Tampoco encuentro elementos suficientes en su obra para argumentar que, para Freud, la neurosis o la perversión son formas y, menos aún, formas de un discurso, las cuales estarían indicadas por determinadas formaciones del inconsciente. Más bien, en el caso de la neurosis, habría una formación típica que sería el síntoma, pero ya aquí se nos plantean al menos dos problemas, que son la idea de que hay formaciones típicas (que pueden ser generalizadas abriendo la vía a no considerar suficientemente al sujeto) y las incoherencias de un sistema que parece perseguir cierta coherencia (la función del síntoma en la psicosis ¿la tendría la creatividad? y en la perversión, ¿sería la angustia esa formación que viene –si viene– perturbar el deseo-del-otro-desconsiderado?). El uso de las formaciones del inconsciente por alguna psicología es un uso hermenéutico y por tanto, como diría Umberto Eco, un abuso.

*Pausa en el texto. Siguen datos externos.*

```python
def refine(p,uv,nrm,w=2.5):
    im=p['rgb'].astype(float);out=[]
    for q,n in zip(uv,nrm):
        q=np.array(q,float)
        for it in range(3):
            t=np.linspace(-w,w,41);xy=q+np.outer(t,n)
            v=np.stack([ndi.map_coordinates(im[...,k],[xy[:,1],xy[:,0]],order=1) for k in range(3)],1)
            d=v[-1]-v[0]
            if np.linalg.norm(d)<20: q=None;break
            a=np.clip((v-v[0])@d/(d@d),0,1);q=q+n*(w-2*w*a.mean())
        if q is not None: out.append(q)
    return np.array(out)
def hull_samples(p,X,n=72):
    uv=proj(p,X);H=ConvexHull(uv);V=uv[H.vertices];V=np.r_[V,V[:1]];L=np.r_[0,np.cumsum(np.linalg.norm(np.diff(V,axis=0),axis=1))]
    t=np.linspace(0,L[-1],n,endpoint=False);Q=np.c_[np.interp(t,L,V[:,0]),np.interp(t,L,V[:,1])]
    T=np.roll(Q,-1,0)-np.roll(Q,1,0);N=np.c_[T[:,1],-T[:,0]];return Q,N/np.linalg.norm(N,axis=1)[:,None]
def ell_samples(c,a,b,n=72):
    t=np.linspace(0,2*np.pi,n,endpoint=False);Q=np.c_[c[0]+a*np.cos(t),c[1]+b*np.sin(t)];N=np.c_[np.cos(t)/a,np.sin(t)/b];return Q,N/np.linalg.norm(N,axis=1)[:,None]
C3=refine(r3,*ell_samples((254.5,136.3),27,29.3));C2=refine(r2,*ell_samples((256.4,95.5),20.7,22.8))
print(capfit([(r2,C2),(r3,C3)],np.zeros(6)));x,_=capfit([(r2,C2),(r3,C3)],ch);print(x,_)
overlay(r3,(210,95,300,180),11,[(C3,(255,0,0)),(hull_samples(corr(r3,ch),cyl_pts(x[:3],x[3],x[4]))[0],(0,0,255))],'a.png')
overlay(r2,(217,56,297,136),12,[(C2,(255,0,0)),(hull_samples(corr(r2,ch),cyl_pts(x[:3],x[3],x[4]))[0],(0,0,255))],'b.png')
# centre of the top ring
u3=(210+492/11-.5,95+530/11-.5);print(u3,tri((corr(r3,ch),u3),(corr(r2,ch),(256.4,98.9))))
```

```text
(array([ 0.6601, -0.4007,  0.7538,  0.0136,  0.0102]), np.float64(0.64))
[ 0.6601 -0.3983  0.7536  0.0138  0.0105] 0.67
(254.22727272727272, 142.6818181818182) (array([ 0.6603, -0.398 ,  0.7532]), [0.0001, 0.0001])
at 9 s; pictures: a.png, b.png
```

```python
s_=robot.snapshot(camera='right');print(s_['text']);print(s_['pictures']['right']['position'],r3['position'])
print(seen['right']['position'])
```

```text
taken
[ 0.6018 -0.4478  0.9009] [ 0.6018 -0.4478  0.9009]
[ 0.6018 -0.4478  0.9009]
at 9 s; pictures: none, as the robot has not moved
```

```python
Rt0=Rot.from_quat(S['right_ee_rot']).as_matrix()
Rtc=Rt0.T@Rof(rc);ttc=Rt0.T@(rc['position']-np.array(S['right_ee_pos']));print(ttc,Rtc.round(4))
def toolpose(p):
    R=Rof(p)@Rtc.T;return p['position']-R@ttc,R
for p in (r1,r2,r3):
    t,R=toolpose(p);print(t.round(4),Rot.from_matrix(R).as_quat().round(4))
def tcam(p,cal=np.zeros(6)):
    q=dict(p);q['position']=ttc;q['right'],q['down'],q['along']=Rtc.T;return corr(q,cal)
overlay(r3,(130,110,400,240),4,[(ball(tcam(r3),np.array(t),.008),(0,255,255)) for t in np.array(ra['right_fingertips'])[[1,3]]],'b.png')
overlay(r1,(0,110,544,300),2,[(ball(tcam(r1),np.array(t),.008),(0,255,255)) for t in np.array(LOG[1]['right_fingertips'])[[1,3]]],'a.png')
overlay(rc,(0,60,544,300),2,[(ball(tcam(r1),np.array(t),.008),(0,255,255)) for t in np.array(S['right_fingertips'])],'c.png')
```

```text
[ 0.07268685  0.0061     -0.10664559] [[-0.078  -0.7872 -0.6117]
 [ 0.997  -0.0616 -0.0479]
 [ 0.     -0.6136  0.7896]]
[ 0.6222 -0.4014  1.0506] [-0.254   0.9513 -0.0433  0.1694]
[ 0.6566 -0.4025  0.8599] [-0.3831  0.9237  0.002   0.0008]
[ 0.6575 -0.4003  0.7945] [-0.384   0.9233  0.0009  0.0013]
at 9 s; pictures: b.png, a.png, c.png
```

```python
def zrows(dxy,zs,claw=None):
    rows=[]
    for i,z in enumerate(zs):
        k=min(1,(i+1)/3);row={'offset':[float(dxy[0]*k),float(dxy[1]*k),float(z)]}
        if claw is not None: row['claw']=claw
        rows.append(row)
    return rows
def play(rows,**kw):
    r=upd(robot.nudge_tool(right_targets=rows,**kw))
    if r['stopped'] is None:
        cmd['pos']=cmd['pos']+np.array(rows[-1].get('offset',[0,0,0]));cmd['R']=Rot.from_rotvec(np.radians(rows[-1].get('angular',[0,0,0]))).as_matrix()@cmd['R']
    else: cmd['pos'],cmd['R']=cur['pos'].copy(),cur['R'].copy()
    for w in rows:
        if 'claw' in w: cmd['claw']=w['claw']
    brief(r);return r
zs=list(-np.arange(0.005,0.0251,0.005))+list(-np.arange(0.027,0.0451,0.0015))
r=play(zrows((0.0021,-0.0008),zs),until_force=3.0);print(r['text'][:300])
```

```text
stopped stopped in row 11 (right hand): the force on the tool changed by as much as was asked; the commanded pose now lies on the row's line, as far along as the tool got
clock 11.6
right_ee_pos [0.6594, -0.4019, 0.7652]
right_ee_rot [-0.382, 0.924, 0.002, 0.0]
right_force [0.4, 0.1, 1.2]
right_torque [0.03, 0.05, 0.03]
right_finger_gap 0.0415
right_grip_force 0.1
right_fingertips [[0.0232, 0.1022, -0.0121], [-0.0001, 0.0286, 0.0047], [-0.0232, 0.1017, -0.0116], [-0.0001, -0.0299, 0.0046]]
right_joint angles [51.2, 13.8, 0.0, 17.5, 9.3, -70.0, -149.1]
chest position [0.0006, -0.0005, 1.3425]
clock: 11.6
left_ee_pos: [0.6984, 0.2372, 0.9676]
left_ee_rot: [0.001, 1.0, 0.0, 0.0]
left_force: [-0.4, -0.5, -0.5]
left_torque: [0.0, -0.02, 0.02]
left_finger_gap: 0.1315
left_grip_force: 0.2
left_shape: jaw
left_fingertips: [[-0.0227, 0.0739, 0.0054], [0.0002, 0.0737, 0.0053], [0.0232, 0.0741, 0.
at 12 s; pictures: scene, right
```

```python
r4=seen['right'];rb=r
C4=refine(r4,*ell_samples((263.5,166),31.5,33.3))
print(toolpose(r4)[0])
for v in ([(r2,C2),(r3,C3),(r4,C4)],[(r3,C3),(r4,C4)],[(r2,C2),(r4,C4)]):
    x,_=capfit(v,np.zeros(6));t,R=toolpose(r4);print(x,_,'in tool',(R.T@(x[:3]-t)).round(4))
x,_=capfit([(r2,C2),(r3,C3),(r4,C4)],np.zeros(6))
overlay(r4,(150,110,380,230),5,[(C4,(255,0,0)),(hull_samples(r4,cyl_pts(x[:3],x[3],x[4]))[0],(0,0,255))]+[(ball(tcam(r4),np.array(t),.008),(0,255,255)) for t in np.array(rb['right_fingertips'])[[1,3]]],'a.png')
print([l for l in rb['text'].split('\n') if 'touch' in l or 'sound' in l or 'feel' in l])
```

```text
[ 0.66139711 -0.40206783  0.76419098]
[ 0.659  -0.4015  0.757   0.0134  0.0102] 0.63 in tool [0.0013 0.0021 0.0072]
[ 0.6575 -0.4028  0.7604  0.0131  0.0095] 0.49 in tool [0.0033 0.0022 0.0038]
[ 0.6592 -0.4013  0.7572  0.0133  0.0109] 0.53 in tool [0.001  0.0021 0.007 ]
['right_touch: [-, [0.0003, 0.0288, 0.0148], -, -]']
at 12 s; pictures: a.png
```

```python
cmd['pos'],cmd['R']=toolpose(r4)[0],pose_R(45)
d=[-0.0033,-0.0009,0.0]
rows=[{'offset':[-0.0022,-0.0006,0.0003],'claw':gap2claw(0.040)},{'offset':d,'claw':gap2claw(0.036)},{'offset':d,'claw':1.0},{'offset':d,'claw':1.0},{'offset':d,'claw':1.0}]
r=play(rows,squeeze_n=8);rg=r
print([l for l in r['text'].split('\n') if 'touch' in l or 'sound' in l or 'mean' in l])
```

En efecto, en la medida en que la psicología –del que Freud no deja de ser un representante, aunque también un transformador– tome como fundamento un diagnóstico y como método unas herramientas que deben responder a criterios de eficiencia terapéutica, su acción será perversa. ¿Qué título podría justificar que un sujeto asuma acerca de otro un conocimiento determinado sin que haya podido escuchar siquiera la alteridad en ese discurso que le llega?
El diagnóstico se ha convertido, en muchos casos, en una presunción de conocimiento acerca del otro que lleva la marca indeleble de una presunción de culpa: culpa por no hacerse responsable de una falta de conocimiento que no se toma, muchas veces, como punto de partida para una escucha cualificada y abierta ese otro conocimiento que viene en palabras, síntomas o cualesquiera significantes que sería mucho más fácil leer con la ayuda de una guía de enfermedades, disforias, trastornos… taras –porque en realidad se trata de tratar al otro como defectuoso, deficiente, carente de unos servicios sanitarios con los que se comercia como con cualquier otra mercancía-fetiche. Pero cuánto se alejaron esos manuales de taras del libro del inconsciente, ese del que cada uno guarda, sin tener que saberlo, su ejemplar único.